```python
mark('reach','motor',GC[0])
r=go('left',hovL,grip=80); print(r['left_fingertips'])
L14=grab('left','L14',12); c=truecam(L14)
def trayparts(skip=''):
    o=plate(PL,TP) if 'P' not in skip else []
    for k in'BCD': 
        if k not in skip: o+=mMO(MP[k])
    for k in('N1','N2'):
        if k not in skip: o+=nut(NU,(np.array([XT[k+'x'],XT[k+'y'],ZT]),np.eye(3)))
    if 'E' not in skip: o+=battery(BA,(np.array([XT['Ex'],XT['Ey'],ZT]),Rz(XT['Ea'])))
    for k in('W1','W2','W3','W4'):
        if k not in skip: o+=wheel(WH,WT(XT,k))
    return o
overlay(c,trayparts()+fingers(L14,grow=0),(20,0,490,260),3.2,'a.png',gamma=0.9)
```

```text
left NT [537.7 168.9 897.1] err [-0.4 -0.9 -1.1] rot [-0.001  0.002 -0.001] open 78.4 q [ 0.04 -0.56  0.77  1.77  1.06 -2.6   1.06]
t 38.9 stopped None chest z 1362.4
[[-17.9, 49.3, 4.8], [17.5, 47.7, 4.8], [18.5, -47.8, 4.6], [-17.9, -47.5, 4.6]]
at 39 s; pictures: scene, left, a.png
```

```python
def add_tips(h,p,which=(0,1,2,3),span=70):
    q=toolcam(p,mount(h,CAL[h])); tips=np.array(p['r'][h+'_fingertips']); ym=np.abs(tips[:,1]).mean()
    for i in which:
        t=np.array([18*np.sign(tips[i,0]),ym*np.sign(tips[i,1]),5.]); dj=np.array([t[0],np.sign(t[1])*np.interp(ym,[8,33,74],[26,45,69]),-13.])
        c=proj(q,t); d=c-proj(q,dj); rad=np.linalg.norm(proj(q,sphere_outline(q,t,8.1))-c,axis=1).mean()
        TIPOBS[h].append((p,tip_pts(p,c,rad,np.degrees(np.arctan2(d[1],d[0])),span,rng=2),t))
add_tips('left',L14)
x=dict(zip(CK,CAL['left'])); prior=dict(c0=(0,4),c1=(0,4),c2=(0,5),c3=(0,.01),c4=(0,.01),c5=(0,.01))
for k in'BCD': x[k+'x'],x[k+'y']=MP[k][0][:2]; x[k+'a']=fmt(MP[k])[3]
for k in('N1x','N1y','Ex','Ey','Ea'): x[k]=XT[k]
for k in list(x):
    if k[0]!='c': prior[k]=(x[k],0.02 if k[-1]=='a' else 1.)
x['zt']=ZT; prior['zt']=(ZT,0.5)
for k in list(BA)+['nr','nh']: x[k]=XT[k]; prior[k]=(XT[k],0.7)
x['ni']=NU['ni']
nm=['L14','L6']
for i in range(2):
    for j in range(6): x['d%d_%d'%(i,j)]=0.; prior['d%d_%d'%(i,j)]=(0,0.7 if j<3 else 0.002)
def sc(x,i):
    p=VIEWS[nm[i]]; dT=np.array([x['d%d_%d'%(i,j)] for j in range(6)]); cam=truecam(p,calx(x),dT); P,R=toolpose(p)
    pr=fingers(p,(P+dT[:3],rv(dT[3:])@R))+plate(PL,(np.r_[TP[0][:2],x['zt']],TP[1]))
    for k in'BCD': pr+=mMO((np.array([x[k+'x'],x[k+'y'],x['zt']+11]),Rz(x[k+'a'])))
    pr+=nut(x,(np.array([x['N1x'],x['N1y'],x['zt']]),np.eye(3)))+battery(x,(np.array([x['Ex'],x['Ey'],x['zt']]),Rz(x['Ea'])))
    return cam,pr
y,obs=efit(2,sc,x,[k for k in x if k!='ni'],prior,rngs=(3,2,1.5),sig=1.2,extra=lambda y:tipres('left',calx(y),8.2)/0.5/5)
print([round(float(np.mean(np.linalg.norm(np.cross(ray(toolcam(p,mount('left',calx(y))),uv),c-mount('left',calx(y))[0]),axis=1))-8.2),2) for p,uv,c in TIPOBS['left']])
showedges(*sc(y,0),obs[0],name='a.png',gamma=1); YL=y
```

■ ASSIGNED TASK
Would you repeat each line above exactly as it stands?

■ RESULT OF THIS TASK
```python
mark('reach','motor',GC[0])
r=go('left',hovL,grip=80); print(r['left_fingertips'])
L14=grab('left','L14',12); c=truecam(L14)
def trayparts(skip=''):
    o=plate(PL,TP) if 'P' not in skip else []
    for k in'BCD': 
        if k not in skip: o+=mMO(MP[k])
    for k in('N1','N2'):
        if k not in skip: o+=nut(NU,(np.array([XT[k+'x'],XT[k+'y'],ZT]),np.eye(3)))
    if 'E' not in skip: o+=battery(BA,(np.array([XT['Ex'],XT['Ey'],ZT]),Rz(XT['Ea'])))
    for k in('W1','W2','W3','W4'):
        if k not in skip: o+=wheel(WH,WT(XT,k))
    return o
overlay(c,trayparts()+fingers(L14,grow=0),(20,0,490,260),3.2,'a.png',gamma=0.9)
```

```text
left NT [537.7 168.9 897.1] err [-0.4 -0.9 -1.1] rot [-0.001  0.002 -0.001] open 78.4 q [ 0.04 -0.56  0.77  1.77  1.06 -2.6   1.06]
t 38.9 stopped None chest z 1362.4
[[-17.9, 49.3, 4.8], [17.5, 47.7, 4.8], [18.5, -47.8, 4.6], [-17.9, -47.5, 4.6]]
at 39 s; pictures: scene, left, a.png
```

```python
def add_tips(h,p,which=(0,1,2,3),span=70):
    q=toolcam(p,mount(h,CAL[h])); tips=np.array(p['r'][h+'_fingertips']); ym=np.abs(tips[:,1]).mean()
    for i in which:
        t=np.array([18*np.sign(tips[i,0]),ym*np.sign(tips[i,1]),5.]); dj=np.array([t[0],np.sign(t[1])*np.interp(ym,[8,33,74],[26,45,69]),-13.])
        c=proj(q,t); d=c-proj(q,dj); rad=np.linalg.norm(proj(q,sphere_outline(q,t,8.1))-c,axis=1).mean()
        TIPOBS[h].append((p,tip_pts(p,c,rad,np.degrees(np.arctan2(d[1],d[0])),span,rng=2),t))
add_tips('left',L14)
x=dict(zip(CK,CAL['left'])); prior=dict(c0=(0,4),c1=(0,4),c2=(0,5),c3=(0,.01),c4=(0,.01),c5=(0,.01))
for k in'BCD': x[k+'x'],x[k+'y']=MP[k][0][:2]; x[k+'a']=fmt(MP[k])[3]
for k in('N1x','N1y','Ex','Ey','Ea'): x[k]=XT[k]
for k in list(x):
    if k[0]!='c': prior[k]=(x[k],0.02 if k[-1]=='a' else 1.)
x['zt']=ZT; prior['zt']=(ZT,0.5)
for k in list(BA)+['nr','nh']: x[k]=XT[k]; prior[k]=(XT[k],0.7)
x['ni']=NU['ni']
nm=['L14','L6']
for i in range(2):
    for j in range(6): x['d%d_%d'%(i,j)]=0.; prior['d%d_%d'%(i,j)]=(0,0.7 if j<3 else 0.002)
def sc(x,i):
    p=VIEWS[nm[i]]; dT=np.array([x['d%d_%d'%(i,j)] for j in range(6)]); cam=truecam(p,calx(x),dT); P,R=toolpose(p)
    pr=fingers(p,(P+dT[:3],rv(dT[3:])@R))+plate(PL,(np.r_[TP[0][:2],x['zt']],TP[1]))
    for k in'BCD': pr+=mMO((np.array([x[k+'x'],x[k+'y'],x['zt']+11]),Rz(x[k+'a'])))
    pr+=nut(x,(np.array([x['N1x'],x['N1y'],x['zt']]),np.eye(3)))+battery(x,(np.array([x['Ex'],x['Ey'],x['zt']]),Rz(x['Ea'])))
    return cam,pr
y,obs=efit(2,sc,x,[k for k in x if k!='ni'],prior,rngs=(3,2,1.5),sig=1.2,extra=lambda y:tipres('left',calx(y),8.2)/0.5/5)
print([round(float(np.mean(np.linalg.norm(np.cross(ray(toolcam(p,mount('left',calx(y))),uv),c-mount('left',calx(y))[0]),axis=1))-8.2),2) for p,uv,c in TIPOBS['left']])
showedges(*sc(y,0),obs[0],name='a.png',gamma=1); YL=y
```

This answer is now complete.